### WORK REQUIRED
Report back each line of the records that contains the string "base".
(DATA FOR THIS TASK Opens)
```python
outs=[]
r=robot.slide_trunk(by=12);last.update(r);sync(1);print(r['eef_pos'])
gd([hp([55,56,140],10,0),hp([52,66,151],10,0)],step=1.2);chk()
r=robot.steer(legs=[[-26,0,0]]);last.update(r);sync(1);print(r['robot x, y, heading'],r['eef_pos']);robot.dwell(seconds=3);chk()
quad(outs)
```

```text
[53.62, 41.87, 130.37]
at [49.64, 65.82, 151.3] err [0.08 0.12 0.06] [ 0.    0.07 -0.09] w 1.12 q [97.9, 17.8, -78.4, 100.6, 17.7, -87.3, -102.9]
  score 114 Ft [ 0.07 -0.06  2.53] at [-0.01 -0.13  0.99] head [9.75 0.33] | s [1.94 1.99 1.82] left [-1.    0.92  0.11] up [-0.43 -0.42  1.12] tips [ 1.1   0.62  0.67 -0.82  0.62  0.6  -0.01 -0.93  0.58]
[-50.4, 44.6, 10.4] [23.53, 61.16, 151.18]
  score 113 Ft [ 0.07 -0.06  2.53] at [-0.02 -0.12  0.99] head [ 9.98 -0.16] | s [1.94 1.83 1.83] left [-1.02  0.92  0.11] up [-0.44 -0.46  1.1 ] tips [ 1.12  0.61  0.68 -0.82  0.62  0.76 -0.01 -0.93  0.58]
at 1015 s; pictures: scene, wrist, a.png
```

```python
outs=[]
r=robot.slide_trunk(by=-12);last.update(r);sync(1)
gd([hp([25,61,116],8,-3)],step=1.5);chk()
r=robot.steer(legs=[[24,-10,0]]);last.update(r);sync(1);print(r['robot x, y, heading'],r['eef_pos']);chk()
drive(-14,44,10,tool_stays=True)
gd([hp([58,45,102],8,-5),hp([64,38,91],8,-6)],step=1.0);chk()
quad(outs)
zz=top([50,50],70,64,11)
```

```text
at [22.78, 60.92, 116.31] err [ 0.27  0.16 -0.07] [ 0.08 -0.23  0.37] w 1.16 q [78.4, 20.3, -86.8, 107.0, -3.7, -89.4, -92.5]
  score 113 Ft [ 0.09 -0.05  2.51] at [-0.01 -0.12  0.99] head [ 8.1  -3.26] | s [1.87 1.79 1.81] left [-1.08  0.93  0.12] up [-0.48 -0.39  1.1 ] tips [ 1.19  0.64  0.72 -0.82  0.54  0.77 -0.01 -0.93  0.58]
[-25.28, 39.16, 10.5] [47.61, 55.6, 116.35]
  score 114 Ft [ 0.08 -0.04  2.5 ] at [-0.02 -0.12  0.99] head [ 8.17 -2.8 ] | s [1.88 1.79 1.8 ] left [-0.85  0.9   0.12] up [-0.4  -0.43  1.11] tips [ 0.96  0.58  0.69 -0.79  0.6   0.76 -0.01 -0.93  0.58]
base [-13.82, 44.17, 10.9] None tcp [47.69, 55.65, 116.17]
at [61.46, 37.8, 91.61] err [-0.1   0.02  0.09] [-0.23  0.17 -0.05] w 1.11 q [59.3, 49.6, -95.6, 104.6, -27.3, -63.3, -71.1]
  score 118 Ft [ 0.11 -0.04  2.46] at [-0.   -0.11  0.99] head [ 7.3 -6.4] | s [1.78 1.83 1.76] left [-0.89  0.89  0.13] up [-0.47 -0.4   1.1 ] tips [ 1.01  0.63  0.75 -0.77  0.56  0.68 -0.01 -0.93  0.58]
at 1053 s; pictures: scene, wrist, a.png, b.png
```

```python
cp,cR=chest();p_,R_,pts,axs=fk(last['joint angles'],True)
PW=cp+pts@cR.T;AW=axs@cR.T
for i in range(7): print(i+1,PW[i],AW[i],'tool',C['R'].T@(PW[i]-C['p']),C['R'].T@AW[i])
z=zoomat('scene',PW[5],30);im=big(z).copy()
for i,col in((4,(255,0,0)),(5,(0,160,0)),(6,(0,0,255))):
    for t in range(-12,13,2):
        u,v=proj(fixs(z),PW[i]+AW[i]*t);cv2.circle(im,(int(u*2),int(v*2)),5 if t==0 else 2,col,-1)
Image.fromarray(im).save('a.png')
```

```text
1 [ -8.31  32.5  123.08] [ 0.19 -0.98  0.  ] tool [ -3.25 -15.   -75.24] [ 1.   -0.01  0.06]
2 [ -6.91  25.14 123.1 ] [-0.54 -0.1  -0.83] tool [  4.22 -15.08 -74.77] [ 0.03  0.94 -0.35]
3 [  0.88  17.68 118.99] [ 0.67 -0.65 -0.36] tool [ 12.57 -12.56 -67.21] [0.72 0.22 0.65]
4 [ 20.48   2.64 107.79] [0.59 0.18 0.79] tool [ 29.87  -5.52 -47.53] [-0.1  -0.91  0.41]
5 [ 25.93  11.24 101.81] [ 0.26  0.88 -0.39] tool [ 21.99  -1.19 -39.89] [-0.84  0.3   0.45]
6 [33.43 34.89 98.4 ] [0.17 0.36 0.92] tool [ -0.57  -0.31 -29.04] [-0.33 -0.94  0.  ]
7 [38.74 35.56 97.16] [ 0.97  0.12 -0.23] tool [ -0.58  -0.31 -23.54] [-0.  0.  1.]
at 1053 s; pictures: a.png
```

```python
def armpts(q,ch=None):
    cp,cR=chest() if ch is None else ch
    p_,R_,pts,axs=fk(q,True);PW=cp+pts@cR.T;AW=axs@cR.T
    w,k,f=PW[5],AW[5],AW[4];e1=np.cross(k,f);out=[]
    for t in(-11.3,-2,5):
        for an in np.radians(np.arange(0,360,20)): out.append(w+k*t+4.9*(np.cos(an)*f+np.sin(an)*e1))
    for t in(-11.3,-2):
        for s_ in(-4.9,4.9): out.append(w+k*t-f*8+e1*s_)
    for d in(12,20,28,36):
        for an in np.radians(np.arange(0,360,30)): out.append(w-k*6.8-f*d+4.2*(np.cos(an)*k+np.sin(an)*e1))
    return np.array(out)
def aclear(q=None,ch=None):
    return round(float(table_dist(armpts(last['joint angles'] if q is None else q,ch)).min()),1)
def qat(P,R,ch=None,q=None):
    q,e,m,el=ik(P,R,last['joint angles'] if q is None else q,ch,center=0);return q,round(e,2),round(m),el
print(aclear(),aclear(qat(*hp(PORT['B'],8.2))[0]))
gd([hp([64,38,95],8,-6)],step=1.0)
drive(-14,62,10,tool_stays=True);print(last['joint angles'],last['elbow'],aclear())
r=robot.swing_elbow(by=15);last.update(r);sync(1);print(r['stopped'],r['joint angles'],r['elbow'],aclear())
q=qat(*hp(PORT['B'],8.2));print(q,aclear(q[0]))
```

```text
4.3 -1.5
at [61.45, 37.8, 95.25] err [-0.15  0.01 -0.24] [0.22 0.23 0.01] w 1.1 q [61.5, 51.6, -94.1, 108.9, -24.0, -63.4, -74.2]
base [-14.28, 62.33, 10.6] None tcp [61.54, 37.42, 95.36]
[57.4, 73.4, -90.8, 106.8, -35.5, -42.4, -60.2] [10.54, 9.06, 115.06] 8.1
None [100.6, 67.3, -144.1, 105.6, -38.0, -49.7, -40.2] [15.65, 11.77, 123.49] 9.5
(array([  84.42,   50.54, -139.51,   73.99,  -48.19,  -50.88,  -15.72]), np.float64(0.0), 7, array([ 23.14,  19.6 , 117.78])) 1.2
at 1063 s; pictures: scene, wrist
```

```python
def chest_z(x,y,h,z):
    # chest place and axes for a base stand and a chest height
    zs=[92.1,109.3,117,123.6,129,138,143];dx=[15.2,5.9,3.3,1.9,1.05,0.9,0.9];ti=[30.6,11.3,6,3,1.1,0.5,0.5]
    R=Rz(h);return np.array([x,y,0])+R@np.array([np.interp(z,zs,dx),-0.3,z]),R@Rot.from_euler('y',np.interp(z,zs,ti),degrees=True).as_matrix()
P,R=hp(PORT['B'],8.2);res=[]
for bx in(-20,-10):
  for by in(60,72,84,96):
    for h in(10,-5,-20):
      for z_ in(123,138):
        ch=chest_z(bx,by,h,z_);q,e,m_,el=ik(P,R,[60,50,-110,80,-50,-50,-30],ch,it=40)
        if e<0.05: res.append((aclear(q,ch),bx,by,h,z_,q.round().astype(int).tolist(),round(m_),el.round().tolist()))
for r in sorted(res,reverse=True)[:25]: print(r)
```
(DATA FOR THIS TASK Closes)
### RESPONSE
base [-13.82, 44.17, 10.9] None tcp [47.69, 55.65, 116.17]
base [-14.28, 62.33, 10.6] None tcp [61.54, 37.42, 95.36]
    # chest place and axes for a base stand and a chest height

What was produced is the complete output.